Make Christmas decorating fun

Up until the mid 19th century, Christmas ornaments were entirely handmade. Using anything available, homeowners would make decorations out of scraps of cloth, wood, pinecones and so forth. Christmas ornaments first starting appearing on store shelves during the 1870s. These were made of lead in geometric shapes or as stars, crosses and butterflies.

Shortly thereafter, glass ornaments from Germany were introduced. The Germans were renowned for making the highest quality ornaments. They were truly exquisite. They had over 5000 ornament molds and over 100 glass blowing workshops devoted entirely to making them. In 1880, F.W. Woolworth stocked his shelves with glass ornaments, but he did so with reluctance. He didn't think they would sell. By 1890, he was importing over 200,000 ornaments a year and selling 25 million dollars worth, at 5 and 10 cents per ornament! Christmas ornaments have been a holiday decorating staple ever since.

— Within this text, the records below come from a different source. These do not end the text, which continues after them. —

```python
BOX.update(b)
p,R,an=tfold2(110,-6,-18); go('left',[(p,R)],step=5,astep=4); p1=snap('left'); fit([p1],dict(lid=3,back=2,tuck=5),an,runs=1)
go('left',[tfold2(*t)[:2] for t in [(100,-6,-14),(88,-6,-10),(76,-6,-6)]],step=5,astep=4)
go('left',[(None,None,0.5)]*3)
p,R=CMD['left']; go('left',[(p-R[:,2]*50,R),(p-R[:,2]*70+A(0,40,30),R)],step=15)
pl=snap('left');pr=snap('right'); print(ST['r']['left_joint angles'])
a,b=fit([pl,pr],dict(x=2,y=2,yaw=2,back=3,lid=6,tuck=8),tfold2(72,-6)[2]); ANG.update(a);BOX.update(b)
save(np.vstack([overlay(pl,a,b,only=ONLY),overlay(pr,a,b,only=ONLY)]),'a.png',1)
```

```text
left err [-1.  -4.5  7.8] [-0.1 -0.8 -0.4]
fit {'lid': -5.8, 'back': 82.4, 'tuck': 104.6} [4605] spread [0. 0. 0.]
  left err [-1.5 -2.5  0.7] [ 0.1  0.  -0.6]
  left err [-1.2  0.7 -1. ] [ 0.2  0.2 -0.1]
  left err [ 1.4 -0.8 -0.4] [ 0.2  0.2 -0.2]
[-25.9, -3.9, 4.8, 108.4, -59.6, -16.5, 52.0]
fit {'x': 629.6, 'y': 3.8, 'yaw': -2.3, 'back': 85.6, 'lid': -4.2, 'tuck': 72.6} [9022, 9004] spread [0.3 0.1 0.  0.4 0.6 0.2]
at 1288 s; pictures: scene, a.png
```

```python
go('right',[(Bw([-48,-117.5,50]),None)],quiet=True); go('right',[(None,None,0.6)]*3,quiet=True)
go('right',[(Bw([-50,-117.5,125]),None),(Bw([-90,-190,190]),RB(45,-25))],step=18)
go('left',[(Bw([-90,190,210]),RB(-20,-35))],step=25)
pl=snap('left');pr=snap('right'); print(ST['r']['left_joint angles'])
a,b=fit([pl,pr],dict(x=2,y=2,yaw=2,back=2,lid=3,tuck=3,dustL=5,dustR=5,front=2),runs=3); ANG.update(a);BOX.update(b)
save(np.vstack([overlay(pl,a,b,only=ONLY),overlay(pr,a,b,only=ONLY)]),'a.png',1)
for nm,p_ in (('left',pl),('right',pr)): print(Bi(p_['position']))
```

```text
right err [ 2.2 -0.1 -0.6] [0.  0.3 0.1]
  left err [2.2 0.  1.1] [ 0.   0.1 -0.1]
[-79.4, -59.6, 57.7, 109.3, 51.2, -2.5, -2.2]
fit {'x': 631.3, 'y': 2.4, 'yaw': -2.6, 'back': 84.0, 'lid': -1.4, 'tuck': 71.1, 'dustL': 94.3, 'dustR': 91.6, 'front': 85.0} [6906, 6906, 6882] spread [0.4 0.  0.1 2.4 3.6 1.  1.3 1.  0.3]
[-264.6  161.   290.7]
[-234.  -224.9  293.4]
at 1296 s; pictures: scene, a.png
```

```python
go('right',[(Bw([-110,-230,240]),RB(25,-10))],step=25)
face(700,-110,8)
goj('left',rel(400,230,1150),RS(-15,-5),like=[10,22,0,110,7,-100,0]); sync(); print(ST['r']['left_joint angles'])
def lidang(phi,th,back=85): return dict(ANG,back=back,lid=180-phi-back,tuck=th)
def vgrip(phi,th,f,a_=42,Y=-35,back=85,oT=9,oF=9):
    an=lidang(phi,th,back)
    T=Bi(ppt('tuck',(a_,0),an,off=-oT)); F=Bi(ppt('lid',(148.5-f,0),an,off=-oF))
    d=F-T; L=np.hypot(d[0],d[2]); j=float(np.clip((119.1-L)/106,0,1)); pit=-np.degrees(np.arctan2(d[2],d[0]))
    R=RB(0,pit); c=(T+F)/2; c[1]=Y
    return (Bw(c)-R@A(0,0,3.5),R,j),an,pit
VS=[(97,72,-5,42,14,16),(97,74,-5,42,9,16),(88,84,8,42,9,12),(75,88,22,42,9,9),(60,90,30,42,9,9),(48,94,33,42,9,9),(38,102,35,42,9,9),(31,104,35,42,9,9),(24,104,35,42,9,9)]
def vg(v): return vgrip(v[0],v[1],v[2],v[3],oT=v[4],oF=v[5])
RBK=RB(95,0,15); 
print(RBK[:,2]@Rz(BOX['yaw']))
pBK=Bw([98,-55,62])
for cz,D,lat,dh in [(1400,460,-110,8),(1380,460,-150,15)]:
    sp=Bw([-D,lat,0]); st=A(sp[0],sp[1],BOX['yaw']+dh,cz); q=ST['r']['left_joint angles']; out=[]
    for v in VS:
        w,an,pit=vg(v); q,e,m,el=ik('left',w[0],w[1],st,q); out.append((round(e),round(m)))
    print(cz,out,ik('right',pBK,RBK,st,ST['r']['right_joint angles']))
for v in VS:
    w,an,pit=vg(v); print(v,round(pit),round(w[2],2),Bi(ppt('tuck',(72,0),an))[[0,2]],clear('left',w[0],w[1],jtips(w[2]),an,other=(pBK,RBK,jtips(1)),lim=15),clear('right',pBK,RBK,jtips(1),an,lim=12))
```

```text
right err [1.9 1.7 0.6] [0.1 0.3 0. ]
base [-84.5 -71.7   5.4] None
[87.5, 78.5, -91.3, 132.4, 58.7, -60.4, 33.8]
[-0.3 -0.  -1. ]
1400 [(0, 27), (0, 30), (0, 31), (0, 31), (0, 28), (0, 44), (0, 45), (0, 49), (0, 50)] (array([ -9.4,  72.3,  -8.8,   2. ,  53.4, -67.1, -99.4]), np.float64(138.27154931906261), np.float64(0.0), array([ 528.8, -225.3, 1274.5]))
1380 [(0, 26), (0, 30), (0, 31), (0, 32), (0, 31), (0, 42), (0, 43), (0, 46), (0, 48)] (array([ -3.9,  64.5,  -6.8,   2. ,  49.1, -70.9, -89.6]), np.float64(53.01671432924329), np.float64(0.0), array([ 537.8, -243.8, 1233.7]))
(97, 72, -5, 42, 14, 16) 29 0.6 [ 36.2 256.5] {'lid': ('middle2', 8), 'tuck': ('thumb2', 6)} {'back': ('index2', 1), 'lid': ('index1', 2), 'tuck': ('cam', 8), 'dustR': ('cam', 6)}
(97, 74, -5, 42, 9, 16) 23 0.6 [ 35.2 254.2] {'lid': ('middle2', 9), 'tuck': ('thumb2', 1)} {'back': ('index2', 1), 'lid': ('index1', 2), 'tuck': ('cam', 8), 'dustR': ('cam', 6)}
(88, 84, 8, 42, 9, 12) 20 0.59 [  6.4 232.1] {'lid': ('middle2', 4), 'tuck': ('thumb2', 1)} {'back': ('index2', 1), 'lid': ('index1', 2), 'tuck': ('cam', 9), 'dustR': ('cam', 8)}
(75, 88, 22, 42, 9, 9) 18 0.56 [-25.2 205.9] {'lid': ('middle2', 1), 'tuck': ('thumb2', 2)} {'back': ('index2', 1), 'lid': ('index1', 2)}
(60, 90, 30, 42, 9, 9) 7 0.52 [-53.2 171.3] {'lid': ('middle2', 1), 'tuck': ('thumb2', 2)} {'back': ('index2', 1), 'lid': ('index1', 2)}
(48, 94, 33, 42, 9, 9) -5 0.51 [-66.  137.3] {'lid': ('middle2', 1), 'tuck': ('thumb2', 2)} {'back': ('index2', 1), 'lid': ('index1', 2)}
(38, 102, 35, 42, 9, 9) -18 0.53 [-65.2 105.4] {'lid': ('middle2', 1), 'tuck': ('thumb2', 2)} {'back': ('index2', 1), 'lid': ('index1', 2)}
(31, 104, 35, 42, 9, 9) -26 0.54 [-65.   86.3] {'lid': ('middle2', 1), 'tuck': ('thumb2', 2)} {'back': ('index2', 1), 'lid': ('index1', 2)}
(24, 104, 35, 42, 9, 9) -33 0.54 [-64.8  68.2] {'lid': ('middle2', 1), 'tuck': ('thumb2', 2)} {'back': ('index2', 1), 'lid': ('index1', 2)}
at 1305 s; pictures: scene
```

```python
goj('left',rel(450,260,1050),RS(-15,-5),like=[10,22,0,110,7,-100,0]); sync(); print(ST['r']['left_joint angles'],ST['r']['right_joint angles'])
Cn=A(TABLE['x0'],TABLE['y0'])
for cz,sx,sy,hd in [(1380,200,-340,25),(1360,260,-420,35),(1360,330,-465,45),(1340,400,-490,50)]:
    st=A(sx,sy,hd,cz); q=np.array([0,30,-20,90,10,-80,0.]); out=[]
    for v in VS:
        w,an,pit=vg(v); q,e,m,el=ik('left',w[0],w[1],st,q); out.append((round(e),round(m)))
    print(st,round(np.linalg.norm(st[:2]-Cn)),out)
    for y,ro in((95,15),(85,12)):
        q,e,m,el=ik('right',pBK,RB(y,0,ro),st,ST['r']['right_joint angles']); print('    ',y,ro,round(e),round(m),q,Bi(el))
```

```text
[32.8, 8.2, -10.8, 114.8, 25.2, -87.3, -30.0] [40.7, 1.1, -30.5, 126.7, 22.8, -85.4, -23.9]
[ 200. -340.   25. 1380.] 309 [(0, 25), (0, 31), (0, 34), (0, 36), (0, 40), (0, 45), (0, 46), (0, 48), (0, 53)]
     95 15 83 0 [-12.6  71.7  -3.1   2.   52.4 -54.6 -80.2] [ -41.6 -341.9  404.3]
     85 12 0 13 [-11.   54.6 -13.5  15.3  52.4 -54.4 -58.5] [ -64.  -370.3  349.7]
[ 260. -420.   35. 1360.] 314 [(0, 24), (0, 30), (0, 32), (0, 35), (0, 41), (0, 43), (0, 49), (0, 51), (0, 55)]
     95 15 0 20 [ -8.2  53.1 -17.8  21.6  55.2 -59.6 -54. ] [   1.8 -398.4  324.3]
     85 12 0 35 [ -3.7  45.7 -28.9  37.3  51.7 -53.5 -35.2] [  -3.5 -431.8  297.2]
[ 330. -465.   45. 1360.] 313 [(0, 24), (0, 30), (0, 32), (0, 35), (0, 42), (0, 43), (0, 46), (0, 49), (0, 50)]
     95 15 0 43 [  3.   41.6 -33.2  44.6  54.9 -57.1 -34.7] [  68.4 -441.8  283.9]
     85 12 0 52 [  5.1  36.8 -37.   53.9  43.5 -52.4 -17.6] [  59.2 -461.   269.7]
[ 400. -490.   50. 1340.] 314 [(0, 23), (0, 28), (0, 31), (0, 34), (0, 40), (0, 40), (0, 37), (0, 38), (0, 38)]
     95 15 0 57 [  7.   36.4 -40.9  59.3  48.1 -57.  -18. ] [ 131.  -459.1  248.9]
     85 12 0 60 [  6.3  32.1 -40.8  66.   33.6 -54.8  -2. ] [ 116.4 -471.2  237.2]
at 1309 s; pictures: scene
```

Christmas ornaments have come a long way from those earlier styles. For one thing, they're not just made of glass anymore. While glass is still the most popular style of ornament, plastic ornaments have gained a lot of ground. Plastic provides a more durable ornament that can resemble almost anything. Cartoon character ornaments, animated Christmas ornaments, even those that light up are more widely available and affordable, in plastic. Consider some personalized gifts or for yourself this year.

Wood and pewter (and other metals) are also popular ornament choices. Wooden ornaments provide a quaint charm, perfect for Christmas trees with a country theme. Pewter ornaments lend the tree a cool sophistication. Depending on how dark the shade of pewter (some are more gunmetal and some are closer to silver), pewter ornaments can look stunning with either blue or red garland.

While traditionally hung solely on the Christmas tree, Christmas ornaments are being used everywhere and anywhere. Make an entire wreath of them for a festive addition to the front door. A bowl full of ornaments makes a charming centerpiece. Add them to Christmas garland that's draped in a stairway for an instant dash of color. Tie them with a sprig of holly and some bells and hang from doorknobs - a bright and melodious entry to any room! With so many diverse uses, why not hang Christmas ornaments all through your home?